Student choice and collaborative learning

Weimer (2013) emphasizes student choice and collaboration  in what she calls “learner-centered teaching,” which

  • motivates and empowers students by giving them some control over learning processes

  • encourages collaboration, acknowledging the classroom (be it virtual or real) as a community where everyone shares the learning agenda (p. 15)

She explains that when students have more power and control over the learning process, they are more motivated to learn, and treat the class more as a cooperative community than a space where the teacher exerts all the authority (p. 97).  Ambrose et al. (2010) also argue that student motivation relies significantly (though not fully) on the perceived value of the learning activities (pp. 74-76). One way to motivate students is to provide activities that have intrinsic value for them (though instrumental value in the form of marks can also be effective). The authors suggest providing “flexibility and control,” such that students can choose activities that align with their goals and interests (p. 89).

In Arts One, a course with only first-year students, the three hours of seminar discussions per week are guided in large part by students’ choice of discussion topics. To facilitate this, I usually have two students per day sign up to be in charge of raising discussion questions for the class that day, so that we are discussing what the students find important as well as what I find important. In Philosophy courses, as noted above, I often ask students to prepare questions for their small groups to discuss so that what they talk about in their groups is what they themselves are interested in. In both types of courses students are collaborating in what happens in the course, by being in charge of what gets talked about.

In addition to allowing students choice of essay topics in most of my Philosophy courses, I have started to allow students to do different sorts of assignments rather than only traditional essays. In PHIL 449, Continental Philosophy, in Spring 2014, students had the choice between a short paper and a non-traditional project (they all had to do a research paper at the end of the course, though). About half the students chose the latter, and they produced things ranging from a video to a podcast to a written dialogue to visual artworks. The projects for which I got permission to do so are posted here:   In PHIL 102, Introduction to Philosophy, in Summer 2015, I asked students to write a blog post talking about where they see philosophical activity out in the world beyond the classroom, including in their own lives. They produced blog posts ranging from philosophy in music to film to stand-up comedy and more (see here for their posts).

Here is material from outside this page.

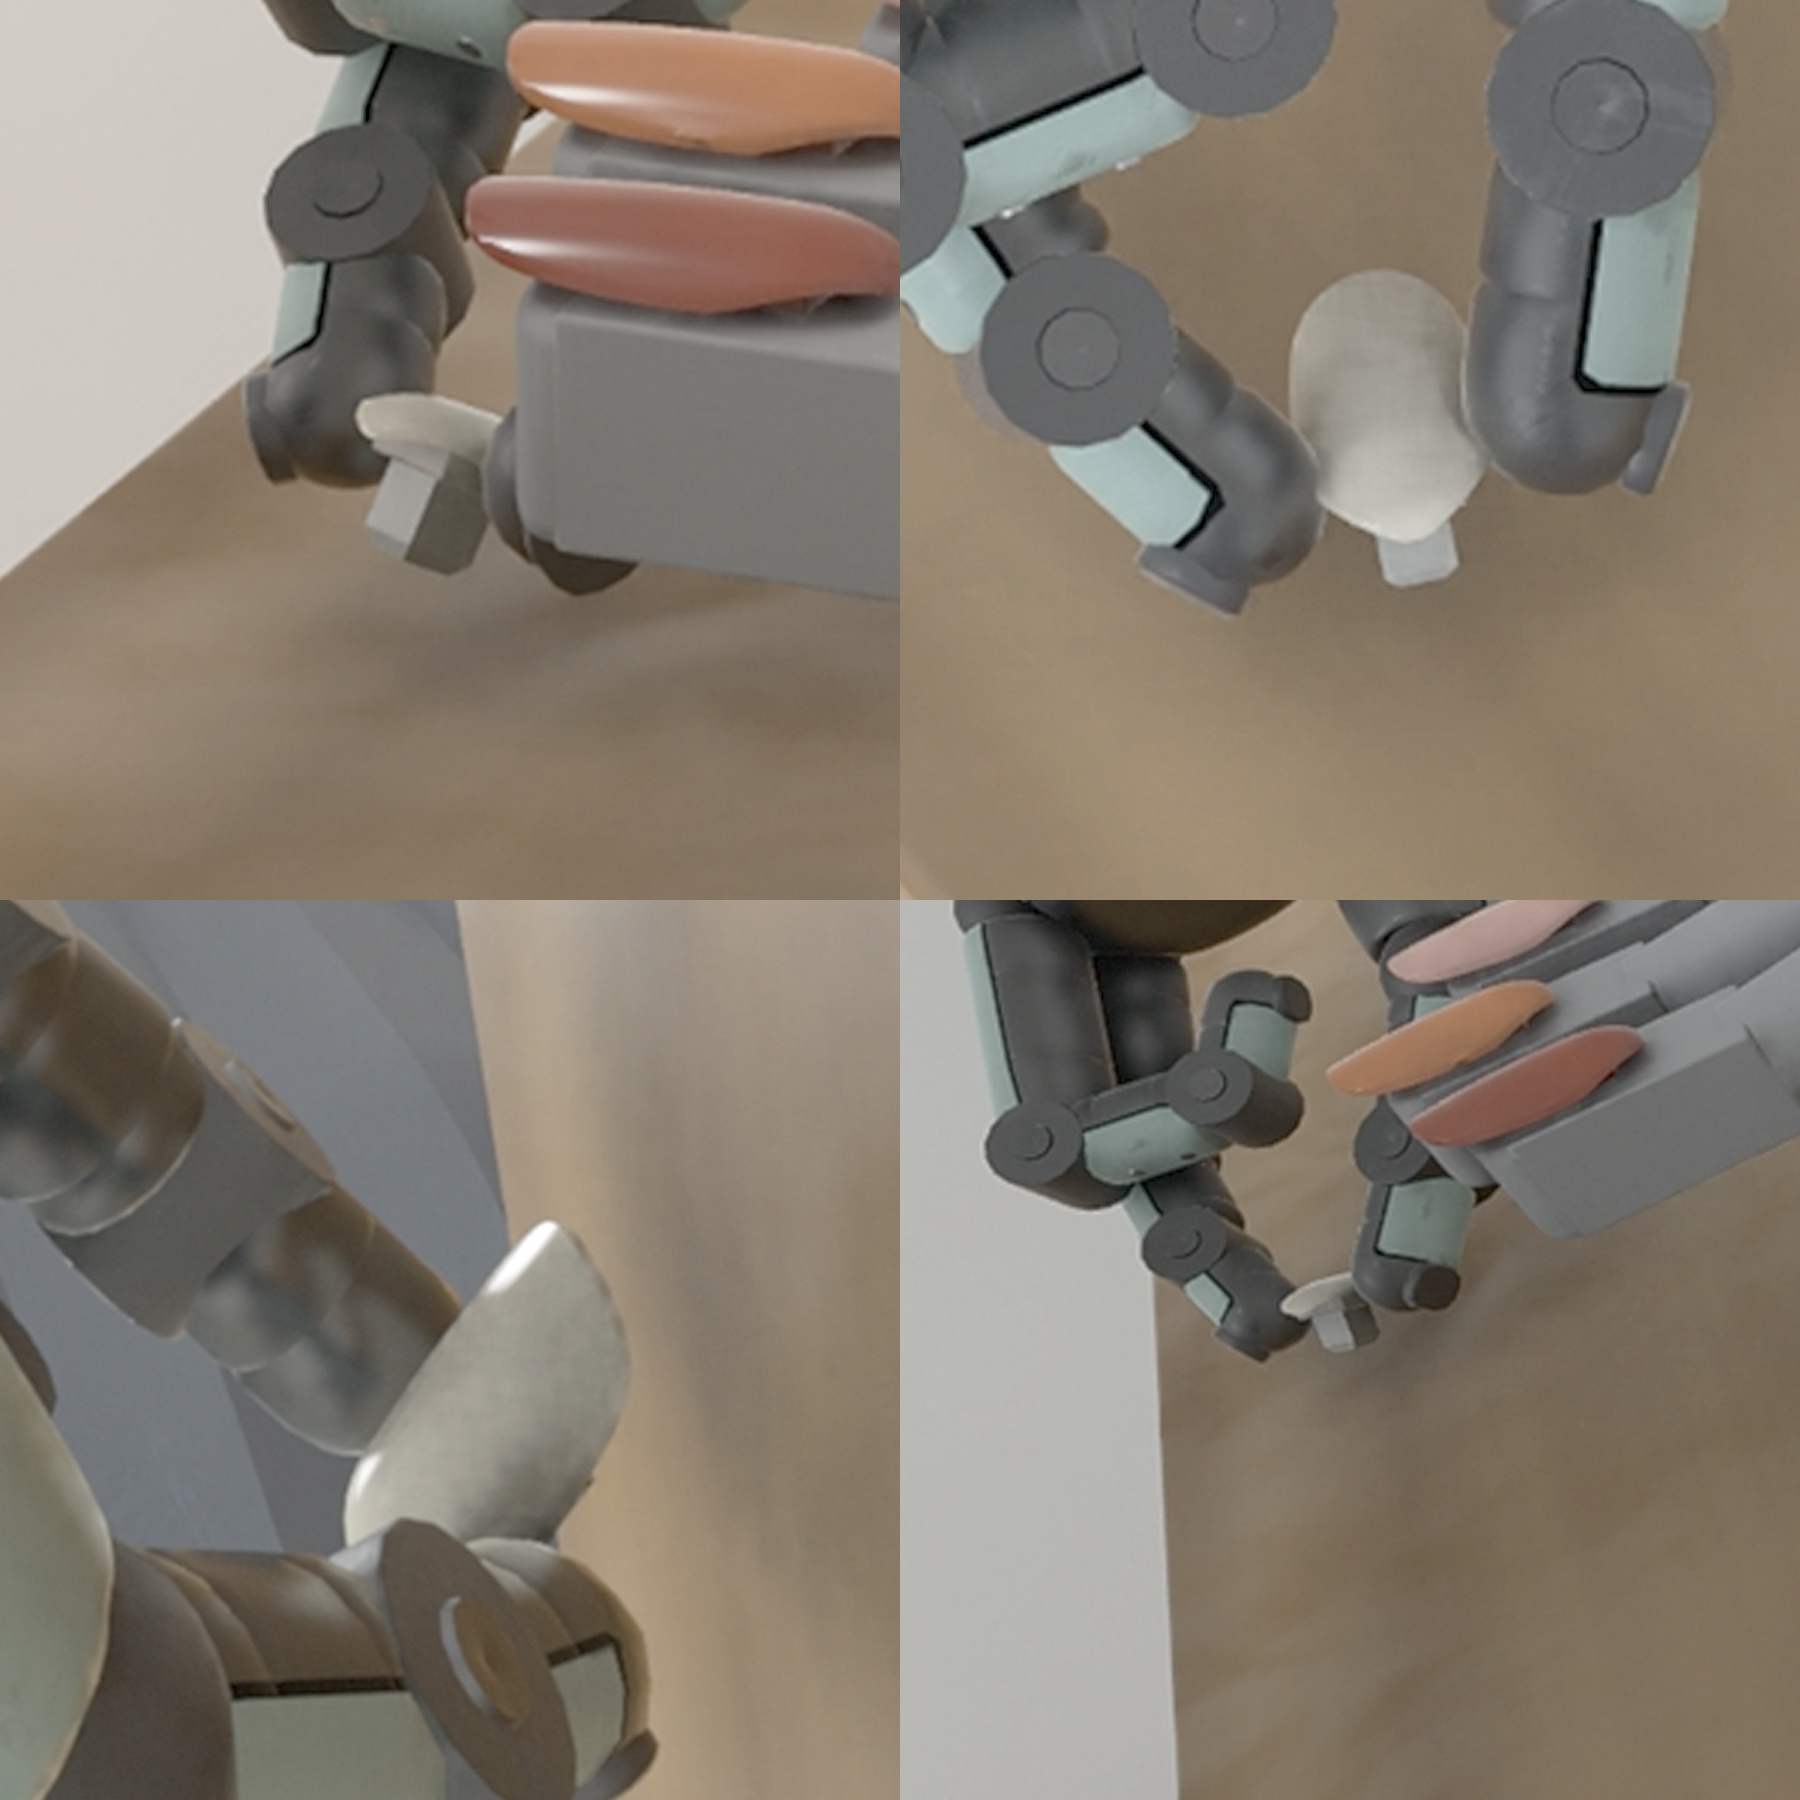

Starting in Fall 2015, in my Philosophy courses, I will be trying for the first time a system in which students have a choice in the weight of each assignment for their final course mark (e.g., the first essay could be worth 10%-20%, the second worth 15%-30%, and so on). Students will sign a contract near the beginning of the term with their choices. This will allow them a choice in what they want to spend the most time on in the course, without implying that some activities aren’t important (they still have to do them all; they just have a choice in the weight of each one for the final mark).

In all of my courses I also ask students to collaborate on rules and guiding principles for discussions. In Arts One I ask students to write down some behaviours that they find particularly useful during discussions, and some they find to be an obstacle to discussion, and then I collect them and redistribute them randomly so no one knows who has said what. I then ask each student to read aloud what they have on their sheet. I make a list of all the suggestions and ask students to vote on them, anonymously. I then refer to this list later in the class as needed. In my Philosophy courses I have created a shared document on guidelines for respectful discussion to which anyone can anonymously contribute (on Google Docs).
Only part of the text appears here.